Alternatively you can use the evals_result parameter of the xgb.train(..). You can pass an empty dictionary in for this parameter and the train() method will populate it with the results. The result will be of type OrderedDict so we have to transform it to a dataframe. For this, zip() can help. Here's an example code snippet:

evals_result = {}

model = xgb.train(params=xgb_params,
                  dtrain=dm_train,
                  num_boost_round=200,
                  verbose_eval=5,
                  evals=watchlist,
                  evals_result=evals_result)

columns = ['iter', 'train_auc', 'val_auc']
train_aucs = list(evals_result['train'].values())[0]
val_aucs = list(evals_result['val'].values())[0]

df_scores = pd.DataFrame(
    list(zip(
        range(1, len(train_aucs) + 1),
        train_aucs,
        val_aucs
    )), columns=columns)

plt.plot(df_scores.iter, df_scores.train_auc, label='train')
plt.plot(df_scores.iter, df_scores.val_auc, label='val')
plt.legend()

Installing XGBoost on Mac

Some students reported problems with installing XGBoost on Mac.

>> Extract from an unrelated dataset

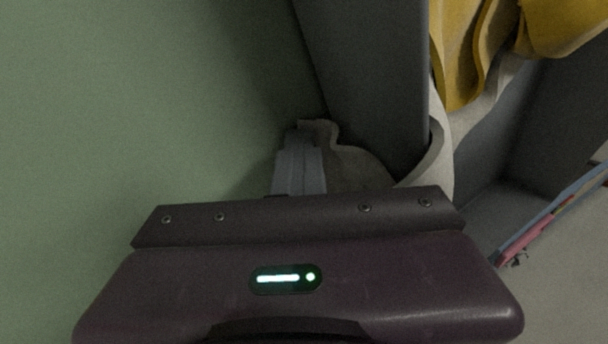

When you run pip install xgboost and when you try to import xgboost in a script you might get an warning or error stating that libomp has not been installed and to run brew install libomp in the terminal.

Be careful: this will install a version of libomp that does not work with xgboost!

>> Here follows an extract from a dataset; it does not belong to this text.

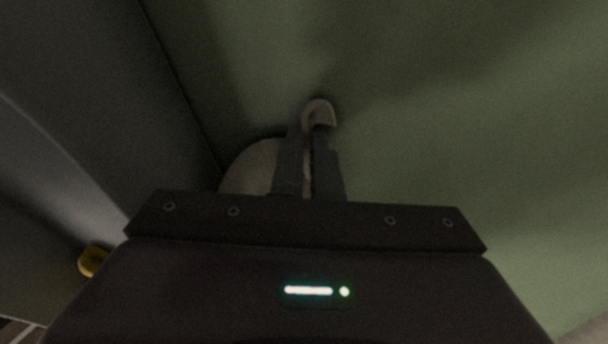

This shows in one of two ways after attempting to run xgb.DMatrix(X_train, label=y_train, feature_names=features):

  • python script: Segmentation fault: 11
  • jupyter notebook: Never finished running, and notebook is unresponsive until kernal restart. However confusingly it sometimes works

Conda

If you use anaconda or miniconda, try installing xgboost with conda.

First, uninstall xgboost with pip (if you already installed it previously with pip):

pip uninstall xgboost

Then re-install it with conda:

conda install -c conda-forge xgboost

It will also install the required version of libomp.

Without conda

If you don't use conda, you can manualy install a different version of libopm that works well with XGBoost.

The versions of libomp with this problem are 12.x.x and 13.x.x, however issue has a workaround xgboost issue #7039 installing the older libomp 11 using the terminal. In the terminal run brew list --version libomp, to determine the current version of libomp if any. Then if you have a problematic version run brew unlink libomp.

To install the old version of libomp run:

brew update
wget https://raw.githubusercontent.com/chenrui333/homebrew-core/0094d1513ce9e2e85e07443b8b5930ad298aad91/Formula/libomp.rb
brew install --build-from-source ./libomp.rb

and then run

brew list --version libomp

to check that everything worked, it should now state libomp 11.1.0, and your code should now be able to run.